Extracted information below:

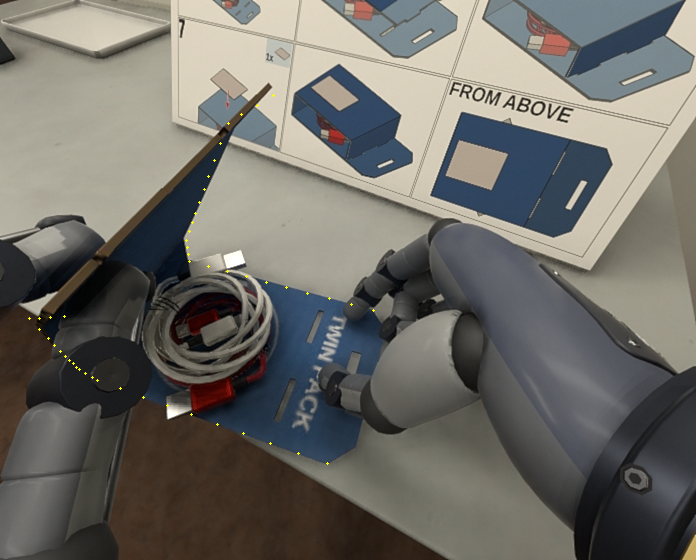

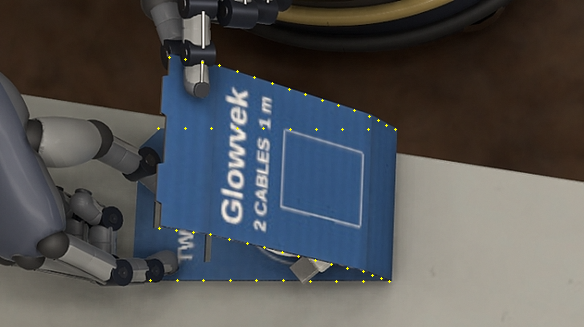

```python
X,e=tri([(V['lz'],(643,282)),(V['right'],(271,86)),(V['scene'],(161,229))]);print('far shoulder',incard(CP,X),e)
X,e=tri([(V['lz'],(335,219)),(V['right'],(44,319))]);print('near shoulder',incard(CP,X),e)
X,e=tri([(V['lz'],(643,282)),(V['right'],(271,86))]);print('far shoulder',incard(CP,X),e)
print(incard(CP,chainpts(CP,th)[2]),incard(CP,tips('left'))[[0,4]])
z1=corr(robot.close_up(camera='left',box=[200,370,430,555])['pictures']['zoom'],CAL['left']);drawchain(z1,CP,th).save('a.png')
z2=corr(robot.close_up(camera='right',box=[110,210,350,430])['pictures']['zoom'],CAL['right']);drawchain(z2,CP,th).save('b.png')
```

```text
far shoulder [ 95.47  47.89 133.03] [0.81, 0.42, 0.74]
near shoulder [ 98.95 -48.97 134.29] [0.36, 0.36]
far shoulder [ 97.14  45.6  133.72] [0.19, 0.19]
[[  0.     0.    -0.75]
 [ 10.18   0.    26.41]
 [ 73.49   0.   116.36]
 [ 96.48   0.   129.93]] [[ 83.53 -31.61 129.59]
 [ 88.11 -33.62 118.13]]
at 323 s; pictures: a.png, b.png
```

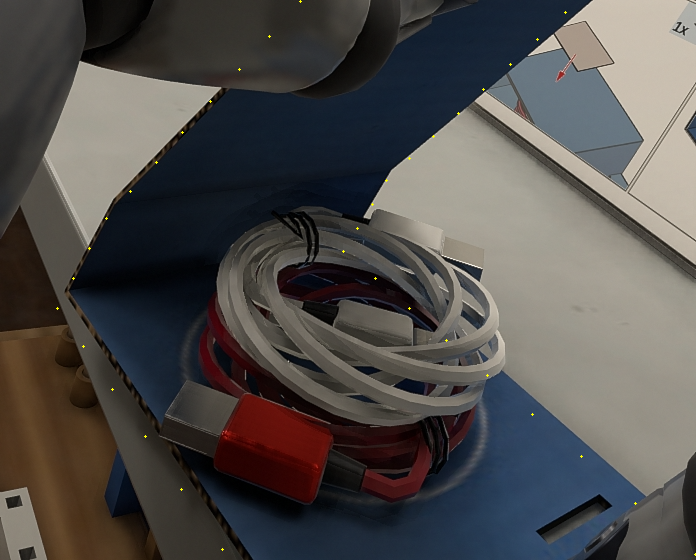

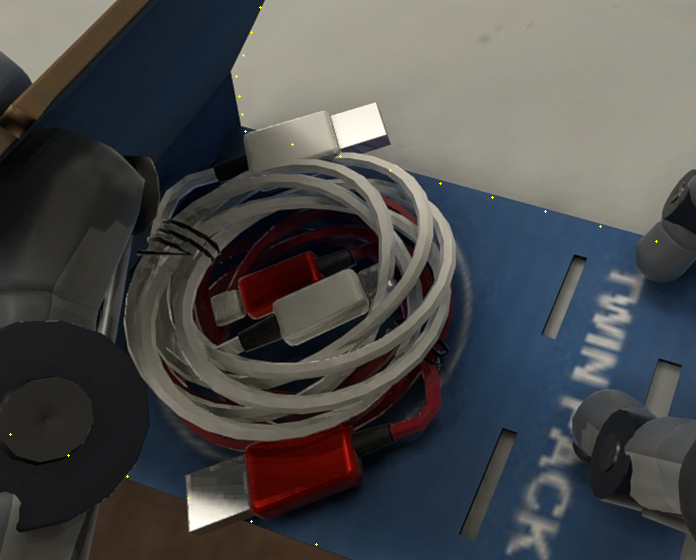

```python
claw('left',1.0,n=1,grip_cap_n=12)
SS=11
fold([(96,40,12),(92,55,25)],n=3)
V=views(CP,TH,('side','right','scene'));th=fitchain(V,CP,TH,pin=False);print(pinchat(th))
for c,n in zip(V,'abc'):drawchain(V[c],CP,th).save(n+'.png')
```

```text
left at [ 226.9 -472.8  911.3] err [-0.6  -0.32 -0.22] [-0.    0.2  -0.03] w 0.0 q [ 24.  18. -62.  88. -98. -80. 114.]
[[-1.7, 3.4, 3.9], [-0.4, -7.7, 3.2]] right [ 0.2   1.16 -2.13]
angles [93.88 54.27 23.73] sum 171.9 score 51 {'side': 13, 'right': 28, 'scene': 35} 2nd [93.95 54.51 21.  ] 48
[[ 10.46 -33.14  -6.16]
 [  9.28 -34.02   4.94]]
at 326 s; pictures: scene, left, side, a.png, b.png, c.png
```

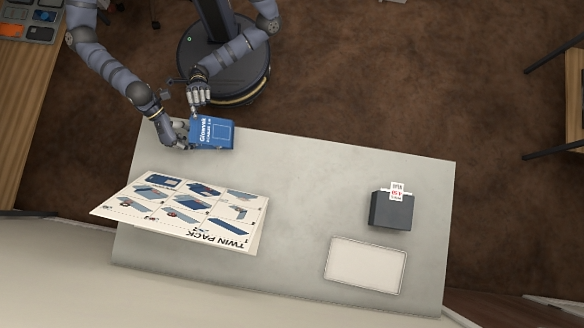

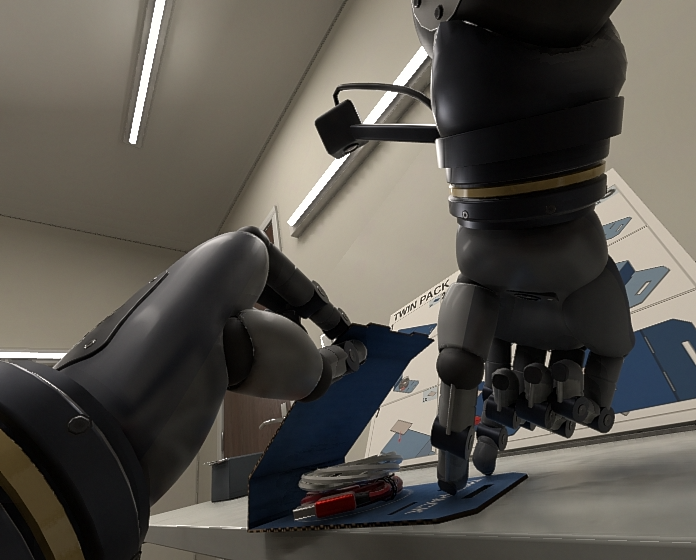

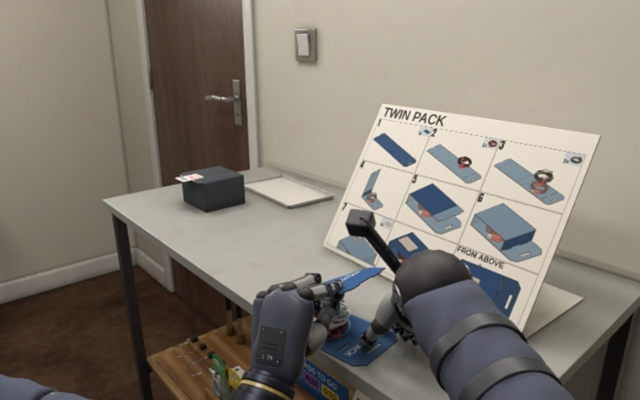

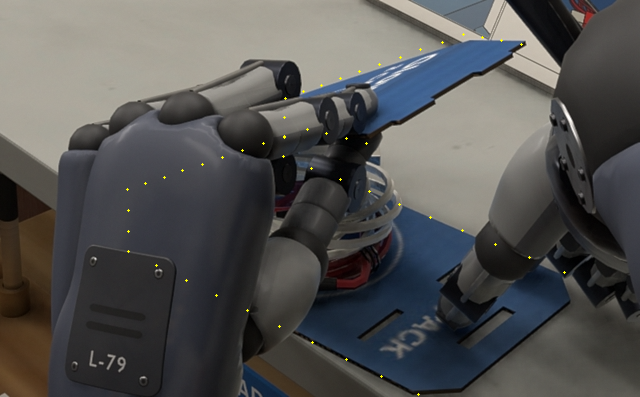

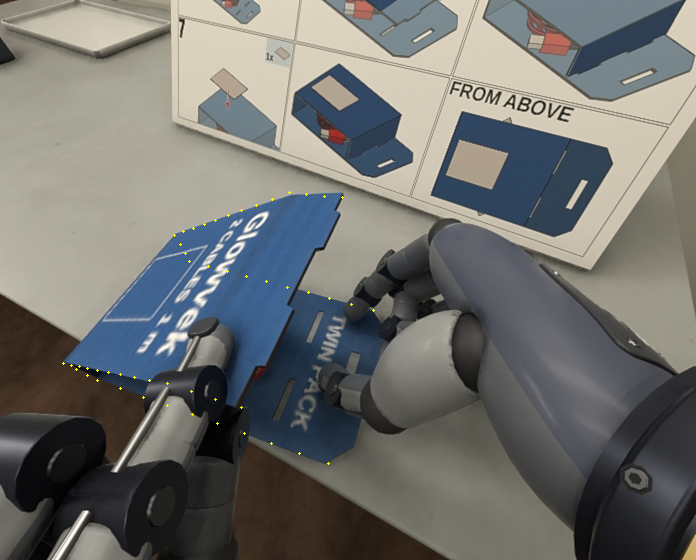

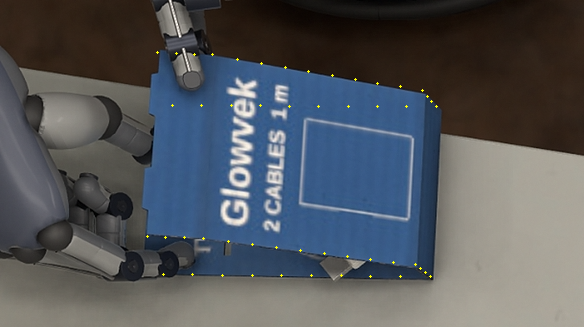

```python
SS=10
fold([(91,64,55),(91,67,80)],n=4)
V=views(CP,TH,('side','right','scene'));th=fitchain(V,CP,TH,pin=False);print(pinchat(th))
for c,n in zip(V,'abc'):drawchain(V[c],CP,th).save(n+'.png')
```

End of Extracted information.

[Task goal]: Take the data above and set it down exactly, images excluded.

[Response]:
```python
X,e=tri([(V['lz'],(643,282)),(V['right'],(271,86)),(V['scene'],(161,229))]);print('far shoulder',incard(CP,X),e)
X,e=tri([(V['lz'],(335,219)),(V['right'],(44,319))]);print('near shoulder',incard(CP,X),e)
X,e=tri([(V['lz'],(643,282)),(V['right'],(271,86))]);print('far shoulder',incard(CP,X),e)
print(incard(CP,chainpts(CP,th)[2]),incard(CP,tips('left'))[[0,4]])
z1=corr(robot.close_up(camera='left',box=[200,370,430,555])['pictures']['zoom'],CAL['left']);drawchain(z1,CP,th).save('a.png')
z2=corr(robot.close_up(camera='right',box=[110,210,350,430])['pictures']['zoom'],CAL['right']);drawchain(z2,CP,th).save('b.png')
```

```text
far shoulder [ 95.47  47.89 133.03] [0.81, 0.42, 0.74]
near shoulder [ 98.95 -48.97 134.29] [0.36, 0.36]
far shoulder [ 97.14  45.6  133.72] [0.19, 0.19]
[[  0.     0.    -0.75]
 [ 10.18   0.    26.41]
 [ 73.49   0.   116.36]
 [ 96.48   0.   129.93]] [[ 83.53 -31.61 129.59]
 [ 88.11 -33.62 118.13]]
at 323 s; pictures: a.png, b.png
```



```python
claw('left',1.0,n=1,grip_cap_n=12)
SS=11
fold([(96,40,12),(92,55,25)],n=3)
V=views(CP,TH,('side','right','scene'));th=fitchain(V,CP,TH,pin=False);print(pinchat(th))
for c,n in zip(V,'abc'):drawchain(V[c],CP,th).save(n+'.png')
```

```text
left at [ 226.9 -472.8  911.3] err [-0.6  -0.32 -0.22] [-0.    0.2  -0.03] w 0.0 q [ 24.  18. -62.  88. -98. -80. 114.]
[[-1.7, 3.4, 3.9], [-0.4, -7.7, 3.2]] right [ 0.2   1.16 -2.13]
angles [93.88 54.27 23.73] sum 171.9 score 51 {'side': 13, 'right': 28, 'scene': 35} 2nd [93.95 54.51 21.  ] 48
[[ 10.46 -33.14  -6.16]
 [  9.28 -34.02   4.94]]
at 326 s; pictures: scene, left, side, a.png, b.png, c.png
```







```python
SS=10
fold([(91,64,55),(91,67,80)],n=4)
V=views(CP,TH,('side','right','scene'));th=fitchain(V,CP,TH,pin=False);print(pinchat(th))
for c,n in zip(V,'abc'):drawchain(V[c],CP,th).save(n+'.png')
```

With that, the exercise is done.